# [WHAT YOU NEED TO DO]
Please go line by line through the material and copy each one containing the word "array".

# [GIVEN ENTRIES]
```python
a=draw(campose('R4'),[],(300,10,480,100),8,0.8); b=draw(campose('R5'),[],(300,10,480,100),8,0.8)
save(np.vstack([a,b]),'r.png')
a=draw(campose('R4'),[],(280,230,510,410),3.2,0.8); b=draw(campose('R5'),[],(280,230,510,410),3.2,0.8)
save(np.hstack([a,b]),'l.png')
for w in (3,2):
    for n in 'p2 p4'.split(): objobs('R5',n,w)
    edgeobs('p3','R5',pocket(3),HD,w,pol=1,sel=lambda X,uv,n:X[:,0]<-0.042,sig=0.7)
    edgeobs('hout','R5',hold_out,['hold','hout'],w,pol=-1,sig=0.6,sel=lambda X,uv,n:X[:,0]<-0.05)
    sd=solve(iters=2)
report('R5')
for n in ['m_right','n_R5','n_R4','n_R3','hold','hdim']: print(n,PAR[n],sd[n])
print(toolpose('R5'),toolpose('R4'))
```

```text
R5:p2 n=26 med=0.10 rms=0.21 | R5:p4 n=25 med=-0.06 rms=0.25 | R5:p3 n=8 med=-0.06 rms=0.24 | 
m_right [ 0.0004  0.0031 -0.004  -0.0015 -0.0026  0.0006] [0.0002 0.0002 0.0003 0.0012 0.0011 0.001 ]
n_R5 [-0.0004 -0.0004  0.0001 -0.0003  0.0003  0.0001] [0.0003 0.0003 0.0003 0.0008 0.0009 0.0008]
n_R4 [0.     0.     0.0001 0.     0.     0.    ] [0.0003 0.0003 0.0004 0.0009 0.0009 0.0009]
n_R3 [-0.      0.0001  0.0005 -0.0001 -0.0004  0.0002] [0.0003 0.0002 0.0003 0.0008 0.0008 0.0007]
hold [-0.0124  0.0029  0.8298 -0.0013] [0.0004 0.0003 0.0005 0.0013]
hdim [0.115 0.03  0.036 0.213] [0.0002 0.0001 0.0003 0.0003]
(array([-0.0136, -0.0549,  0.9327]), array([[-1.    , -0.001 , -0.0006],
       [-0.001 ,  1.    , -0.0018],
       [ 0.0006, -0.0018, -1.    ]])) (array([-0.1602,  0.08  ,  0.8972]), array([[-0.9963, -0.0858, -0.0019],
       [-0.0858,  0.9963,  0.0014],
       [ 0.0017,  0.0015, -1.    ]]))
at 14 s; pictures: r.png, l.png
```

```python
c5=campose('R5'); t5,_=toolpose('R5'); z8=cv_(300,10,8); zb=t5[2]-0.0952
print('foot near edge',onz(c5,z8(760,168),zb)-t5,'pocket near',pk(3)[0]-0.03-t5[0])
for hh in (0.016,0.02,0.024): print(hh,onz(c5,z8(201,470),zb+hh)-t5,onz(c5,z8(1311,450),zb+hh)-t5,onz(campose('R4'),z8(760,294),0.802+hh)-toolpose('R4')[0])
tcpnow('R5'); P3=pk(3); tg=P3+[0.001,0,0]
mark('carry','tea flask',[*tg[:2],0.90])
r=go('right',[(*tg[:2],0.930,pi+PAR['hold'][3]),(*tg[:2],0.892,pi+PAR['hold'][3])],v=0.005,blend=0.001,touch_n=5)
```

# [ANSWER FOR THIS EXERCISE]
(array([-0.0136, -0.0549,  0.9327]), array([[-1.    , -0.001 , -0.0006],
       [ 0.0006, -0.0018, -1.    ]])) (array([-0.1602,  0.08  ,  0.8972]), array([[-0.9963, -0.0858, -0.0019],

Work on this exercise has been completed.